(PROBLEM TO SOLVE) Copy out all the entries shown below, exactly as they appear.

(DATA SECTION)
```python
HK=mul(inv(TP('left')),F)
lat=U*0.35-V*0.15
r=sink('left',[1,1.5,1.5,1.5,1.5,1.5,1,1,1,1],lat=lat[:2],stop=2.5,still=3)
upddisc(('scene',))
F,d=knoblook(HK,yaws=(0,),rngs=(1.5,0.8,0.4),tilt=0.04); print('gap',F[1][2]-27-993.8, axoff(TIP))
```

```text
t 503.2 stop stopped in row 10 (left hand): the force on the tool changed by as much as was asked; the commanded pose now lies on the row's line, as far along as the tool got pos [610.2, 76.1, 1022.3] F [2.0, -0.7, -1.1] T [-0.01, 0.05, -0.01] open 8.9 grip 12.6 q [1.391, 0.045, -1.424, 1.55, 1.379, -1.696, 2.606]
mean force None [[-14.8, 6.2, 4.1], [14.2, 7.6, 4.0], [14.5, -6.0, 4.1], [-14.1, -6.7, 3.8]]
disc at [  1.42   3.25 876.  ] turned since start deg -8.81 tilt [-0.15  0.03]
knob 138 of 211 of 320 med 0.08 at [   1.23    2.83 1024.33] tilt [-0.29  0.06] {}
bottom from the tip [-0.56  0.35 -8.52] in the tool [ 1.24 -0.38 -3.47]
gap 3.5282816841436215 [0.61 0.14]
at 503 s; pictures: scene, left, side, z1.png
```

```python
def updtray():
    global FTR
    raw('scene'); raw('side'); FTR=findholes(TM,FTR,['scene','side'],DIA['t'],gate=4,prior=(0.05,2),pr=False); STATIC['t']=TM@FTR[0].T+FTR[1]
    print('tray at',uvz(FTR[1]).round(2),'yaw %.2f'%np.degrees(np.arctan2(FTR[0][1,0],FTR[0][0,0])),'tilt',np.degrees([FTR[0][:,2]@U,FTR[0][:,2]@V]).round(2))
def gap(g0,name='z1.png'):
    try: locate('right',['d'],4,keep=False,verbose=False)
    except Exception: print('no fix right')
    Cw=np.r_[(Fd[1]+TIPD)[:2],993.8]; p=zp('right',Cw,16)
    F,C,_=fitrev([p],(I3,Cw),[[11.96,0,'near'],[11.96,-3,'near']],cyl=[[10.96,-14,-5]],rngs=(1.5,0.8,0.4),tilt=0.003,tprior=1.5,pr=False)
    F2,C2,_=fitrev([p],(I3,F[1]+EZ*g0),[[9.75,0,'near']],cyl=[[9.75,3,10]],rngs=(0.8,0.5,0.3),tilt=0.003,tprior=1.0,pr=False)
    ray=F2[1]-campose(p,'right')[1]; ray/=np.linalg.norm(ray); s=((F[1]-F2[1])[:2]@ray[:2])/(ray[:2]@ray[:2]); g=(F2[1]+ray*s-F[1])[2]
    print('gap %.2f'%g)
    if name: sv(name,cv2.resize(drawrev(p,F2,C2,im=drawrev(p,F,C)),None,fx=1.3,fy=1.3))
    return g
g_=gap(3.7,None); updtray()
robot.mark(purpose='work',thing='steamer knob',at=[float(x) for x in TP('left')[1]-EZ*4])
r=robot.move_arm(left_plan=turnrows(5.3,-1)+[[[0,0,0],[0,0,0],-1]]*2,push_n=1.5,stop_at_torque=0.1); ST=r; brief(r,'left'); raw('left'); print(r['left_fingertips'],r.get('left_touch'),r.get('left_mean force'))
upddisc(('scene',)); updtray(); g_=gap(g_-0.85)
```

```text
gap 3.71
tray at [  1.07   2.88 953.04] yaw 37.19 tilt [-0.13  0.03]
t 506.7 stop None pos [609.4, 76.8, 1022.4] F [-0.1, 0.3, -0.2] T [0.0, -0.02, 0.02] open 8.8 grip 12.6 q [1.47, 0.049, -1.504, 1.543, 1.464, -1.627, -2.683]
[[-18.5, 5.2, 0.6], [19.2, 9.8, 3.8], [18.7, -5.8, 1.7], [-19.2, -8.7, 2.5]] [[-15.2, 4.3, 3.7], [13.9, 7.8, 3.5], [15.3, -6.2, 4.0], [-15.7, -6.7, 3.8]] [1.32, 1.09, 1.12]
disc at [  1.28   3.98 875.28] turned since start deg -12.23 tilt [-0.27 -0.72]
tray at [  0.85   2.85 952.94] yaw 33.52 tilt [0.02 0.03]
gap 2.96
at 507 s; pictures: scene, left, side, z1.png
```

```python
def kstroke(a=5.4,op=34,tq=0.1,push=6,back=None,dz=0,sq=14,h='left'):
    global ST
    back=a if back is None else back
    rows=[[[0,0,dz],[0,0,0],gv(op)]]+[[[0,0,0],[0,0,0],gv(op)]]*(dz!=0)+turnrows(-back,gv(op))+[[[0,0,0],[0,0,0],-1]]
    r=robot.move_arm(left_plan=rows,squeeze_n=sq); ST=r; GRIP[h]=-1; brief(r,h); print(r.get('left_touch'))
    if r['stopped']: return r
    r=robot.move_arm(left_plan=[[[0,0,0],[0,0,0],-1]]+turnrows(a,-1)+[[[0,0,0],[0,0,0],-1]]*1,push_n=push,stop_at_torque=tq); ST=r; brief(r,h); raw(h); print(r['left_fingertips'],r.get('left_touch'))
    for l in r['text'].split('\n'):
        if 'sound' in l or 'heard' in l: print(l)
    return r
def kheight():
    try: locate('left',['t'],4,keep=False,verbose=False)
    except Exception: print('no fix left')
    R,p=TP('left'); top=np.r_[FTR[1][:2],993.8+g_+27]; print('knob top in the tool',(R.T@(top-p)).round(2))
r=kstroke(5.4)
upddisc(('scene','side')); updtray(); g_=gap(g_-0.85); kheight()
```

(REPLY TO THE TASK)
```python
HK=mul(inv(TP('left')),F)
lat=U*0.35-V*0.15
r=sink('left',[1,1.5,1.5,1.5,1.5,1.5,1,1,1,1],lat=lat[:2],stop=2.5,still=3)
upddisc(('scene',))
F,d=knoblook(HK,yaws=(0,),rngs=(1.5,0.8,0.4),tilt=0.04); print('gap',F[1][2]-27-993.8, axoff(TIP))
```

```text
t 503.2 stop stopped in row 10 (left hand): the force on the tool changed by as much as was asked; the commanded pose now lies on the row's line, as far along as the tool got pos [610.2, 76.1, 1022.3] F [2.0, -0.7, -1.1] T [-0.01, 0.05, -0.01] open 8.9 grip 12.6 q [1.391, 0.045, -1.424, 1.55, 1.379, -1.696, 2.606]
mean force None [[-14.8, 6.2, 4.1], [14.2, 7.6, 4.0], [14.5, -6.0, 4.1], [-14.1, -6.7, 3.8]]
disc at [  1.42   3.25 876.  ] turned since start deg -8.81 tilt [-0.15  0.03]
knob 138 of 211 of 320 med 0.08 at [   1.23    2.83 1024.33] tilt [-0.29  0.06] {}
bottom from the tip [-0.56  0.35 -8.52] in the tool [ 1.24 -0.38 -3.47]
gap 3.5282816841436215 [0.61 0.14]
at 503 s; pictures: scene, left, side, z1.png
```

```python
def updtray():
    global FTR
    raw('scene'); raw('side'); FTR=findholes(TM,FTR,['scene','side'],DIA['t'],gate=4,prior=(0.05,2),pr=False); STATIC['t']=TM@FTR[0].T+FTR[1]
    print('tray at',uvz(FTR[1]).round(2),'yaw %.2f'%np.degrees(np.arctan2(FTR[0][1,0],FTR[0][0,0])),'tilt',np.degrees([FTR[0][:,2]@U,FTR[0][:,2]@V]).round(2))
def gap(g0,name='z1.png'):
    try: locate('right',['d'],4,keep=False,verbose=False)
    except Exception: print('no fix right')
    Cw=np.r_[(Fd[1]+TIPD)[:2],993.8]; p=zp('right',Cw,16)
    F,C,_=fitrev([p],(I3,Cw),[[11.96,0,'near'],[11.96,-3,'near']],cyl=[[10.96,-14,-5]],rngs=(1.5,0.8,0.4),tilt=0.003,tprior=1.5,pr=False)
    F2,C2,_=fitrev([p],(I3,F[1]+EZ*g0),[[9.75,0,'near']],cyl=[[9.75,3,10]],rngs=(0.8,0.5,0.3),tilt=0.003,tprior=1.0,pr=False)
    ray=F2[1]-campose(p,'right')[1]; ray/=np.linalg.norm(ray); s=((F[1]-F2[1])[:2]@ray[:2])/(ray[:2]@ray[:2]); g=(F2[1]+ray*s-F[1])[2]
    print('gap %.2f'%g)
    if name: sv(name,cv2.resize(drawrev(p,F2,C2,im=drawrev(p,F,C)),None,fx=1.3,fy=1.3))
    return g
g_=gap(3.7,None); updtray()
robot.mark(purpose='work',thing='steamer knob',at=[float(x) for x in TP('left')[1]-EZ*4])
r=robot.move_arm(left_plan=turnrows(5.3,-1)+[[[0,0,0],[0,0,0],-1]]*2,push_n=1.5,stop_at_torque=0.1); ST=r; brief(r,'left'); raw('left'); print(r['left_fingertips'],r.get('left_touch'),r.get('left_mean force'))
upddisc(('scene',)); updtray(); g_=gap(g_-0.85)
```

```text
gap 3.71
tray at [  1.07   2.88 953.04] yaw 37.19 tilt [-0.13  0.03]
t 506.7 stop None pos [609.4, 76.8, 1022.4] F [-0.1, 0.3, -0.2] T [0.0, -0.02, 0.02] open 8.8 grip 12.6 q [1.47, 0.049, -1.504, 1.543, 1.464, -1.627, -2.683]
[[-18.5, 5.2, 0.6], [19.2, 9.8, 3.8], [18.7, -5.8, 1.7], [-19.2, -8.7, 2.5]] [[-15.2, 4.3, 3.7], [13.9, 7.8, 3.5], [15.3, -6.2, 4.0], [-15.7, -6.7, 3.8]] [1.32, 1.09, 1.12]
disc at [  1.28   3.98 875.28] turned since start deg -12.23 tilt [-0.27 -0.72]
tray at [  0.85   2.85 952.94] yaw 33.52 tilt [0.02 0.03]
gap 2.96
at 507 s; pictures: scene, left, side, z1.png
```

```python
def kstroke(a=5.4,op=34,tq=0.1,push=6,back=None,dz=0,sq=14,h='left'):
    global ST
    back=a if back is None else back
    rows=[[[0,0,dz],[0,0,0],gv(op)]]+[[[0,0,0],[0,0,0],gv(op)]]*(dz!=0)+turnrows(-back,gv(op))+[[[0,0,0],[0,0,0],-1]]
    r=robot.move_arm(left_plan=rows,squeeze_n=sq); ST=r; GRIP[h]=-1; brief(r,h); print(r.get('left_touch'))
    if r['stopped']: return r
    r=robot.move_arm(left_plan=[[[0,0,0],[0,0,0],-1]]+turnrows(a,-1)+[[[0,0,0],[0,0,0],-1]]*1,push_n=push,stop_at_torque=tq); ST=r; brief(r,h); raw(h); print(r['left_fingertips'],r.get('left_touch'))
    for l in r['text'].split('\n'):
        if 'sound' in l or 'heard' in l: print(l)
    return r
def kheight():
    try: locate('left',['t'],4,keep=False,verbose=False)
    except Exception: print('no fix left')
    R,p=TP('left'); top=np.r_[FTR[1][:2],993.8+g_+27]; print('knob top in the tool',(R.T@(top-p)).round(2))
r=kstroke(5.4)
upddisc(('scene','side')); updtray(); g_=gap(g_-0.85); kheight()
```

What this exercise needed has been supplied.